Sempre più spesso si sente parlare di Alzheimer, demenza, perdita delle funzioni cognitive ma cosa c’è dietro tutto questo? Chi sono le persone che ne soffrono?

Un’anziana signora, gran lavoratrice e fantastica nonna, un giorno dimentica la strada di casa ma poco importa, l’età c’è e i figli non se ne preoccupano; poi accade che dimentica di prendere le pasticche per la pressione ma dice di essere stata presa da altre cose da fare e proprio non se l’è ricordato; e così via nei giorni seguenti altre dimenticanze e disattenzioni insospettiscono i figli che decidono di portare la madre prima dal medico di famiglia e poi da un neurologo.

Dapprima raccontano gli accaduti, con un misto d’ironia, quasi per minimizzare il problema, grande, che si nasconde dietro.

Il medico parla, fa congetture, guarda i risultati dei test che ha sottoposto alla signora ma loro sono lì, interdetti; lui dice qualcosa in merito a demenza d’Alzheimer e loro proprio non sanno da dove partire, di cosa si tratti. Segue la fase della ricerca, siti internet soprattutto, per cercare di districarsi tra le mille informazioni. Quando si realizza finalmente e brutalmente con cosa si ha a che fare la prima domanda è “perché proprio a lei, perché proprio a noi”?

È vero, come accettare una simile malattia per il proprio caro? Una malattia che nei mesi ed anni successivi può arrivare a portare via ciò che uno ha di più caro, i suoi ricordi, reminescenze di un’intera vita spazzate via nel giro di poco tempo.

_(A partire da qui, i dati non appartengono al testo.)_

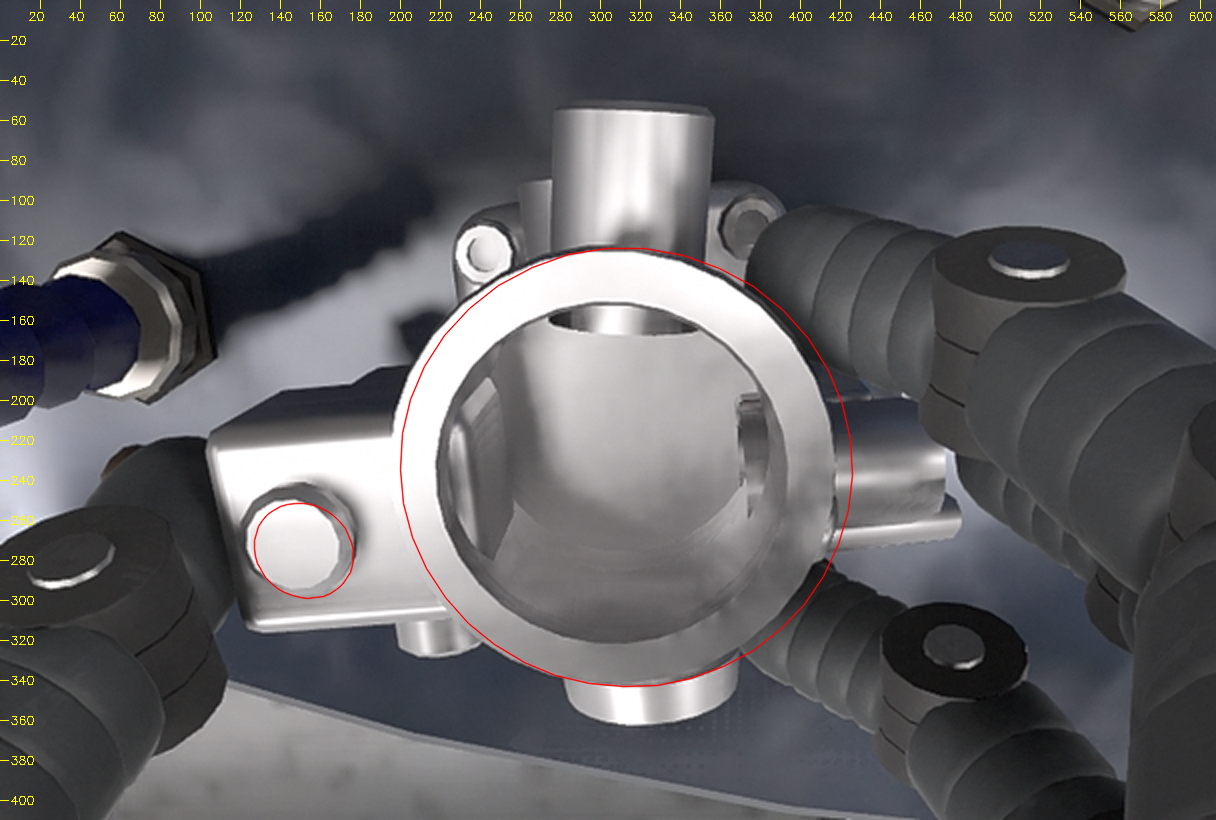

Si inizia così, piccole e ininfluenti dimenticanze, come è successo a mia nonna ormai due anni fa,  ad esempio mettere il pacco di farina nella lavastoviglie o incolpare i ladri di aver rubato i piatti (che in realtà erano semplicemente nella credenza, dove erano sempre stati).

Poi arriva la fase delle dimenticanze con la D maiuscola, quelle per cui è lecito preoccuparsi e cominciare a porsi delle domande: scordare le medicine, lasciare la pentola sul fuoco, dimenticare perfino i nomi dei figli, dei nipoti o ancora, uscire di casa convinti di andare a trovare la propria mamma, come se fosse ancora viva, là ad aspettarla per abbracciarla. (Nel prossimo articolo Ritorno al passato – Voglio andare a casa mia…parleremo proprio di questo, di un passato che torna vivo nel presente).

Com’è possibile accettare tutto questo per un familiare o per l’anziano stesso?

Non tutte le famiglie sono in grado di accettare una scoperta simile e soprattutto di reggere un tale fardello che può durare anni; sono numerose infatti le famiglie che si sgretolano sotto un tale peso, che non riescono a gestire la situazione, fino a sviluppare sentimenti di rancore negli altri familiari e persino nei confronti del proprio familiare malato.

È sempre però possibile una via d’uscita, un modo per tornare a sorridere.

Fondamentale è innanzitutto non interrompere le reti di amicizie perché sono proprio gli amici che doneranno forza ed energie.

Avere un malato d’Alzheimer in casa porta con sé tanta paura per il giudizio altrui e si tenta spesso di nascondersi in casa, non parlarne. Il detto più influente per un italiano è di “lavarsi i panni sporchi in casa”, non raccontare agli altri cosa ci sta succedendo e far finta che vada tutto bene.

Bisogna avere il coraggio di uscire allo scoperto perché mai si potrà conoscere fino in fondo cos’hanno da regalarci gli altri. Un’esperienza simile, un consiglio, un abbraccio, una parola di conforto.

I caregivers (coloro che si prendono cura di un malato d’Alzheimer) rischiano quello che gli inglesi definiscono Caregiver Burden, un carico assistenziale definito da molti come un peso, un fardello, qualcosa da cui poter con facilità essere schiacciati. (“Caregiver Burden: Verso una definizione del termine”)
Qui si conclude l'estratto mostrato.